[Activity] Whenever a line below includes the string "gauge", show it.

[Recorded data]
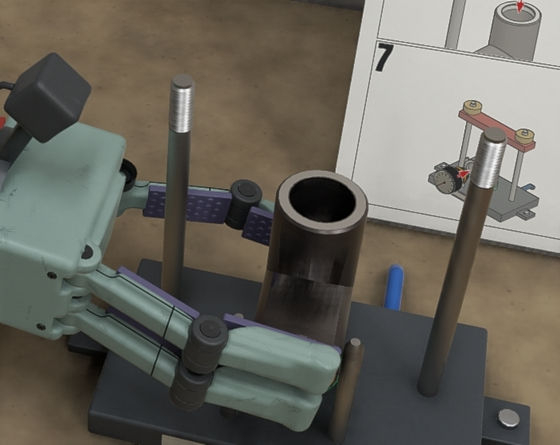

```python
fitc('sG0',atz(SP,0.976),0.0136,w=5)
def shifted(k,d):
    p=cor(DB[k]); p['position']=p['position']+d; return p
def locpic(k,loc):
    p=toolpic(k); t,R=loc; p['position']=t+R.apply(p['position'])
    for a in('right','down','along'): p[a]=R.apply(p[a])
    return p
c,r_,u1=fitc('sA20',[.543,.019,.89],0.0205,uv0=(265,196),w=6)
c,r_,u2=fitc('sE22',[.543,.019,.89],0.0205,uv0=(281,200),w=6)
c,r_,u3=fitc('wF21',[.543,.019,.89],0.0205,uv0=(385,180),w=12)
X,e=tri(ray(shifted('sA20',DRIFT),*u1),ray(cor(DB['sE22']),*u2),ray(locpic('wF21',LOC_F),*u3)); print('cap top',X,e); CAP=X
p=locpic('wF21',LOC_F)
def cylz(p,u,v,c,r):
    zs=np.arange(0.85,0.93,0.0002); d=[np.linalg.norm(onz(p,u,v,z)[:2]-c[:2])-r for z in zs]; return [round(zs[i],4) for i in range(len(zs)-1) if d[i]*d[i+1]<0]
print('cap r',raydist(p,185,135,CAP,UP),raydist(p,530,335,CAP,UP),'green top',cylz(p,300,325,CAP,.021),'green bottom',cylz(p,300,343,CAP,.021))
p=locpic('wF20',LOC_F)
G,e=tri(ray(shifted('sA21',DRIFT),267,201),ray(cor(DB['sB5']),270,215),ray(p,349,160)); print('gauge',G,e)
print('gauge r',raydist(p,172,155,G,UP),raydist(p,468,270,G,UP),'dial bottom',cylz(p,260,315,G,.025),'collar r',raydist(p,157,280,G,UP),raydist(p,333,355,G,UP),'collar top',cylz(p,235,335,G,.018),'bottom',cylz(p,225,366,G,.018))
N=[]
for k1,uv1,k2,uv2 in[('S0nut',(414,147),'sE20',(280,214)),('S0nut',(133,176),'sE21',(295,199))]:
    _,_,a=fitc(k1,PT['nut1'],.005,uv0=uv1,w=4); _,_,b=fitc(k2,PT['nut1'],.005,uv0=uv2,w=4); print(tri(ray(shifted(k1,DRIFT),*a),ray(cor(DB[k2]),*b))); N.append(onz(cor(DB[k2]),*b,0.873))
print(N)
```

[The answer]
G,e=tri(ray(shifted('sA21',DRIFT),267,201),ray(cor(DB['sB5']),270,215),ray(p,349,160)); print('gauge',G,e)
print('gauge r',raydist(p,172,155,G,UP),raydist(p,468,270,G,UP),'dial bottom',cylz(p,260,315,G,.025),'collar r',raydist(p,157,280,G,UP),raydist(p,333,355,G,UP),'collar top',cylz(p,235,335,G,.018),'bottom',cylz(p,225,366,G,.018))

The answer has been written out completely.